Another source of survival is any contact we manage to have with the outside world. I describe visits from our families, which we are sometimes allowed and sometimes denied - the poignancy of speaking to one's parents through a glass wall, over a telephone, with the threat of being cut off at any moment if anything politically sensitive is mentioned, of hearing one’s mother begging one to confess in order to be released, or seeing one’s proud father cry. Other contact with the outside world comes through books that have either been smuggled from the store of confiscated goods from new arrivals or borrowed from prison libraries. We devour any literature we can get our hands on that can feed our minds and spirits – Brecht is one of our favourites. We copy out whole books and pass them on in secret. We have no access to radio, but the heavily censored government newspapers are available for us, unless we are under punishment. The televisions in or rooms and on our wings are there for propaganda purposes and give us little or distorted access to the world outside. When public 'confessions' of prisoners are broadcast, we are compelled to watch them. Desperate for news from outside Iran, a friend and I write to friends in Europe. We never receive a reply. Our only hope comes when we hear there is to be a visit from the head of a UN Human Rights Commission. The night before, we debate the risks of trying to make contact with him. The following morning we wake to discover a wall has been erected overnight, blocking off our corridor. The prison authorities are taking no chances. He comes twice more, the last time coinciding with the day of my release. His interception has resulted in my and other prisoners’ early release.
The book depicts the day-to-day life of women political prisoners, their sleeping, eating and washing arrangements, the difficulty of privacy and of maintaining a sense of identity. It also offers an informal study of the psychological effect of prison on a female population, with observations on and conversations between a core of women I was in close contact with. As such it is not only about my struggle to survive these difficult years but an account of women’s experience in prison, a subject that has not been much written about.

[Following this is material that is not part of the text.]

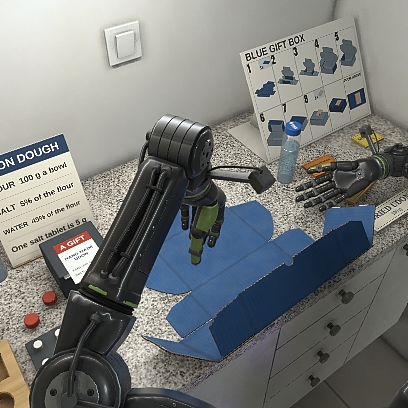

The book closes with a brief account of my life in Iran after my release and the difficulty of picking up the threads of normal life again. I describe how, after my arrival in this country with my story still locked inside me, I continued to suffer from nightmares. These are gradually eased as I begin to release my story in the context of psychotherapy and testimonial writing at the Medical Foundation for the Care of Victims of Torture. Telling and then writing my story and remaining politically active in defiance of what was inflicted on me has been of enormous importance in reconstructing and making sense of my life.